Aggregate reactivation mediated by the Hsp100 chaperones

Abstract

Hsp100 family of molecular chaperones shows a unique capability to resolubilize and reactivate aggregated proteins. The Hsp100-mediated protein disaggregation is linked to the activity of other chaperones from the Hsp70 and Hsp40 families. The best-studied members of the Hsp100 family are the bacterial ClpB and Hsp104 from yeast. Hsp100 chaperones are members of a large super-family of energy-driven conformational "machines" known as AAA+ ATPases. This review describes the current mechanistic model of the chaperone-induced protein disaggregation and explains how the structural architecture of Hsp100 supports disaggregation and how the co-chaperones may participate in the Hsp100-mediated reactions.

Fig. 1

The structural model of hexameric ClpB from E. coli (side, top, and bottom views). The individual domains in each ClpB monomer are indicated: N-terminal domain (red), D1 AAA+ module (green), middle coiled-coil domain (magenta), D2 AAA+ module large sub-domain (blue), D2 AAA+ module small C-terminal sub-domain (orange). The homology model of the E. coli ClpB monomer was built from the structures of the E. coli ClpB N-terminal domain [85], E. coli D1 AAA+ module [86], and chain B from the trimeric structure of T. thermophilus ClpB [37] using MODELLER software [87, 88]. Conformation of the channel loops in D1 and D2 (visible in the top and bottom views), which were not resolved in the template structures, was refined with the automated loop-modeling module [89]. The hexamer structure was obtained by assembling six monomers into a ring and performing a 500-step energy minimization with CHARMM and Generalized Born solvent model [90, 91].

Fig. 2

The proposed mechanism of protein disaggregation mediated by Hsp100. Left: nucleotide-dependent association of monomeric Hsp100 into a cylinder-shaped hexamer.

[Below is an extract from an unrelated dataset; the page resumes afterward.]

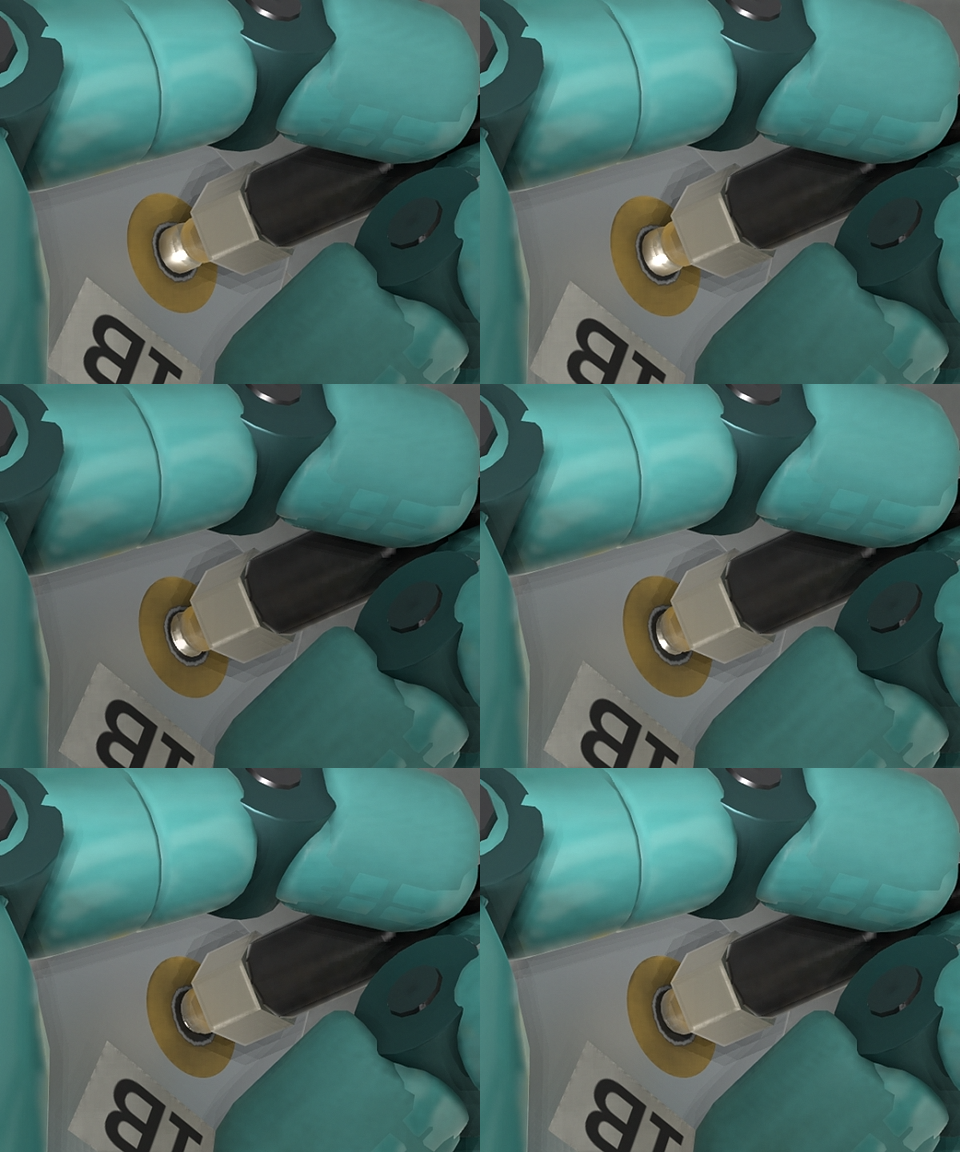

Top: ATP-stimulated binding of an aggregate (red) to the hexameric Hsp100 produces an uncommitted disaggregase complex. The formation of the uncommitted complex does not require the co-chaperones (see text). The postulated rate-limiting step (red arrow) leads to a committed disaggregase state, in which an aggregated polypeptide (blue) becomes engaged by the channel loops. The efficiency of the commitment step may be controlled by the mobility of the N-terminal domain, the conformational changes in the middle domain, and the interactions of the co-chaperones with the aggregate and/or the middle domain of Hsp100 (see text). Bottom: Non-productive dissociation of the Hsp100 hexamer from an aggregate which resists disaggregation and a productive release of an unfolded polypeptide after translocation through the Hsp100 channel.